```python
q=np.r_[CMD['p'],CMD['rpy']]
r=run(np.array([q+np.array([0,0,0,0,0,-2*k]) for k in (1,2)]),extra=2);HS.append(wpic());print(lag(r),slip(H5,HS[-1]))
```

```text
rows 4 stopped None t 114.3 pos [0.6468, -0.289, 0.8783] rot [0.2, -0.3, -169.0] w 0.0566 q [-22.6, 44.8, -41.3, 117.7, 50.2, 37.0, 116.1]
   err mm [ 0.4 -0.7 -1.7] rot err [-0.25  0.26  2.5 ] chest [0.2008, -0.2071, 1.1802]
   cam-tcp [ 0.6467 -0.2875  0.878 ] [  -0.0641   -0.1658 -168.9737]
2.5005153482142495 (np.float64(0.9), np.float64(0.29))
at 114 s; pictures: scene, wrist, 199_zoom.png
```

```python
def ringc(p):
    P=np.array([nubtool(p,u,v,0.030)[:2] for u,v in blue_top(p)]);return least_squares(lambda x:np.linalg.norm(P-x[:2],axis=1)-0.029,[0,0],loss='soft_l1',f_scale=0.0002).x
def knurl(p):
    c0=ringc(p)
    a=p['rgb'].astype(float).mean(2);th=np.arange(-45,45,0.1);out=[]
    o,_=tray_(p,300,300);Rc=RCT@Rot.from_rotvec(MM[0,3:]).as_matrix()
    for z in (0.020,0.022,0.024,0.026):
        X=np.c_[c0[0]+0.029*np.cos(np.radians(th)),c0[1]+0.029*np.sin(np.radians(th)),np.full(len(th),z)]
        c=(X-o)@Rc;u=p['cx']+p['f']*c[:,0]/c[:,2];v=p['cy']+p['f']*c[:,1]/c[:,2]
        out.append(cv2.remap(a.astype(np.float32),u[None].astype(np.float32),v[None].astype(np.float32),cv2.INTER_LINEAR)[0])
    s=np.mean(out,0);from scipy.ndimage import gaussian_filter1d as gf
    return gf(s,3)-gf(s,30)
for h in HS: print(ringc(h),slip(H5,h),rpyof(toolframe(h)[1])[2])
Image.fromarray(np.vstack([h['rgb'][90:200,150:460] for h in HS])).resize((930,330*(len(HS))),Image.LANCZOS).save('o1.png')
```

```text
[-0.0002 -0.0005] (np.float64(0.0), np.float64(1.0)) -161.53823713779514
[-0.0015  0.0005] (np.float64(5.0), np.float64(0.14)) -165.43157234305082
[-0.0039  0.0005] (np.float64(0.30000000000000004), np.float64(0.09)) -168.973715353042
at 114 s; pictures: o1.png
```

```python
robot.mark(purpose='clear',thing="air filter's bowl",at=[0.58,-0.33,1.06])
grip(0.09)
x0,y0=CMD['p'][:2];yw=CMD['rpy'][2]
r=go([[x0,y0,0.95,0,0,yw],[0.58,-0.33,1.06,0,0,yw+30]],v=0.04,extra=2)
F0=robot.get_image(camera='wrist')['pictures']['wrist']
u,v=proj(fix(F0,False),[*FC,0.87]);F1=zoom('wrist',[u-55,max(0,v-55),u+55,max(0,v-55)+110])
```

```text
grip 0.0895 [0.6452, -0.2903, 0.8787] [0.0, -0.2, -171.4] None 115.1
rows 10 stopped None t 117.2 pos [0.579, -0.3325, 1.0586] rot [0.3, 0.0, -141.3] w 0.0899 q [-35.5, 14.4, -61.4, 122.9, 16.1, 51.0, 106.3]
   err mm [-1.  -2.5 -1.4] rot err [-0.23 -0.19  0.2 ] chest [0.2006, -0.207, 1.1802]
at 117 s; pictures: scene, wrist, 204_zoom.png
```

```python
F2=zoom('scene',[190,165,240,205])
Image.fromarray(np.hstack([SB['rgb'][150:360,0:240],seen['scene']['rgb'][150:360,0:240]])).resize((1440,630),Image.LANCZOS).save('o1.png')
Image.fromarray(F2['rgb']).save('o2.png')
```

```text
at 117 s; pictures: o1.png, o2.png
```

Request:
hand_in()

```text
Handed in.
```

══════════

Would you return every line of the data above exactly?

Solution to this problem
```python
q=np.r_[CMD['p'],CMD['rpy']]
r=run(np.array([q+np.array([0,0,0,0,0,-2*k]) for k in (1,2)]),extra=2);HS.append(wpic());print(lag(r),slip(H5,HS[-1]))
```

```text
rows 4 stopped None t 114.3 pos [0.6468, -0.289, 0.8783] rot [0.2, -0.3, -169.0] w 0.0566 q [-22.6, 44.8, -41.3, 117.7, 50.2, 37.0, 116.1]
   err mm [ 0.4 -0.7 -1.7] rot err [-0.25  0.26  2.5 ] chest [0.2008, -0.2071, 1.1802]
   cam-tcp [ 0.6467 -0.2875  0.878 ] [  -0.0641   -0.1658 -168.9737]
2.5005153482142495 (np.float64(0.9), np.float64(0.29))
at 114 s; pictures: scene, wrist, 199_zoom.png
```

```python
def ringc(p):
    P=np.array([nubtool(p,u,v,0.030)[:2] for u,v in blue_top(p)]);return least_squares(lambda x:np.linalg.norm(P-x[:2],axis=1)-0.029,[0,0],loss='soft_l1',f_scale=0.0002).x
def knurl(p):
    c0=ringc(p)
    a=p['rgb'].astype(float).mean(2);th=np.arange(-45,45,0.1);out=[]
    o,_=tray_(p,300,300);Rc=RCT@Rot.from_rotvec(MM[0,3:]).as_matrix()
    for z in (0.020,0.022,0.024,0.026):
        X=np.c_[c0[0]+0.029*np.cos(np.radians(th)),c0[1]+0.029*np.sin(np.radians(th)),np.full(len(th),z)]
        c=(X-o)@Rc;u=p['cx']+p['f']*c[:,0]/c[:,2];v=p['cy']+p['f']*c[:,1]/c[:,2]
        out.append(cv2.remap(a.astype(np.float32),u[None].astype(np.float32),v[None].astype(np.float32),cv2.INTER_LINEAR)[0])
    s=np.mean(out,0);from scipy.ndimage import gaussian_filter1d as gf
    return gf(s,3)-gf(s,30)
for h in HS: print(ringc(h),slip(H5,h),rpyof(toolframe(h)[1])[2])
Image.fromarray(np.vstack([h['rgb'][90:200,150:460] for h in HS])).resize((930,330*(len(HS))),Image.LANCZOS).save('o1.png')
```

```text
[-0.0002 -0.0005] (np.float64(0.0), np.float64(1.0)) -161.53823713779514
[-0.0015  0.0005] (np.float64(5.0), np.float64(0.14)) -165.43157234305082
[-0.0039  0.0005] (np.float64(0.30000000000000004), np.float64(0.09)) -168.973715353042
at 114 s; pictures: o1.png
```

```python
robot.mark(purpose='clear',thing="air filter's bowl",at=[0.58,-0.33,1.06])
grip(0.09)
x0,y0=CMD['p'][:2];yw=CMD['rpy'][2]
r=go([[x0,y0,0.95,0,0,yw],[0.58,-0.33,1.06,0,0,yw+30]],v=0.04,extra=2)
F0=robot.get_image(camera='wrist')['pictures']['wrist']
u,v=proj(fix(F0,False),[*FC,0.87]);F1=zoom('wrist',[u-55,max(0,v-55),u+55,max(0,v-55)+110])
```

```text
grip 0.0895 [0.6452, -0.2903, 0.8787] [0.0, -0.2, -171.4] None 115.1
rows 10 stopped None t 117.2 pos [0.579, -0.3325, 1.0586] rot [0.3, 0.0, -141.3] w 0.0899 q [-35.5, 14.4, -61.4, 122.9, 16.1, 51.0, 106.3]
   err mm [-1.  -2.5 -1.4] rot err [-0.23 -0.19  0.2 ] chest [0.2006, -0.207, 1.1802]
at 117 s; pictures: scene, wrist, 204_zoom.png
```

```python
F2=zoom('scene',[190,165,240,205])
Image.fromarray(np.hstack([SB['rgb'][150:360,0:240],seen['scene']['rgb'][150:360,0:240]])).resize((1440,630),Image.LANCZOS).save('o1.png')
Image.fromarray(F2['rgb']).save('o2.png')
```

```text
at 117 s; pictures: o1.png, o2.png
```

Request:
hand_in()

```text
Handed in.
```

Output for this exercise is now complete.